The commercial warehousing and storage business has been booming in many cities across the U.S. in the past year. Overall, the U.S. storage and warehouse leasing industry is worth an estimated $26 billion and the demand for storage space alone rises by an average annual growth rate of 7%. One of the biggest factors influencing the cost of leasing a warehouse or even finding commercial warehousing available in some cases is the growing legal marijuana industry.
In most states even where it’s legal to grow marijuana, it must be done so indoors. This has caused difficulty in even finding a warehouse to rent for the Toys 4 Tots program in one case in Colorado.
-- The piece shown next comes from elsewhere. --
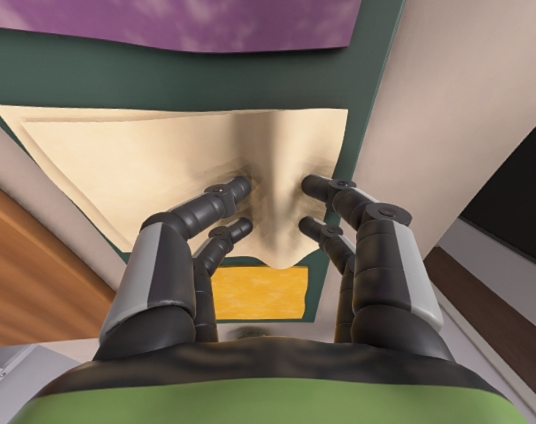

In another example of how the cannabis industry has affected prices for renting a warehouse, the owner of Mile High Comics, Chuck Rozanski, announced earlier this month he’ll be selling at least one of the commercial warehousing properties he owns, according to the comic news source BleedingCool.com.
Rozanski decided to sell the commercial warehousing space in Colorado he currently uses to store comics and books after he discovered the current listing price had ballooned to almost $1.6 million.
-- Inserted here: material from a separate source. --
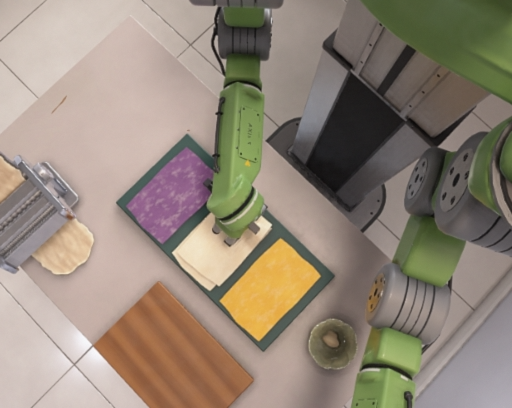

“By pure happenstance, both of our buildings are legally zoned for commercial pot-growing operations,” Rozanski said. “Buildings with that zoning here in Colorado have exploded in value over the past 48 months, more than doubling in market value. While pot growers still cannot legally open bank accounts, they have become the most active buyers of commercial warehouse buildings in Denver, usually showing up with sacks of cash.”
The subsequent move that will be required has also given Rozanski a reason to run a new sale to help reduce the amount of product he has stockpiled up.
Although the marijuana industry has certainly contributed to the recent boom in certain warehouse value, the industry has been healthy even before Colorado legalized marijuana use and cultivation. In fact, warehouses of at least 100,000 square feet built since 1990 have never posted a quarter of negative absorption, and their total occupied space is more than 200 million square feet above prerecession levels.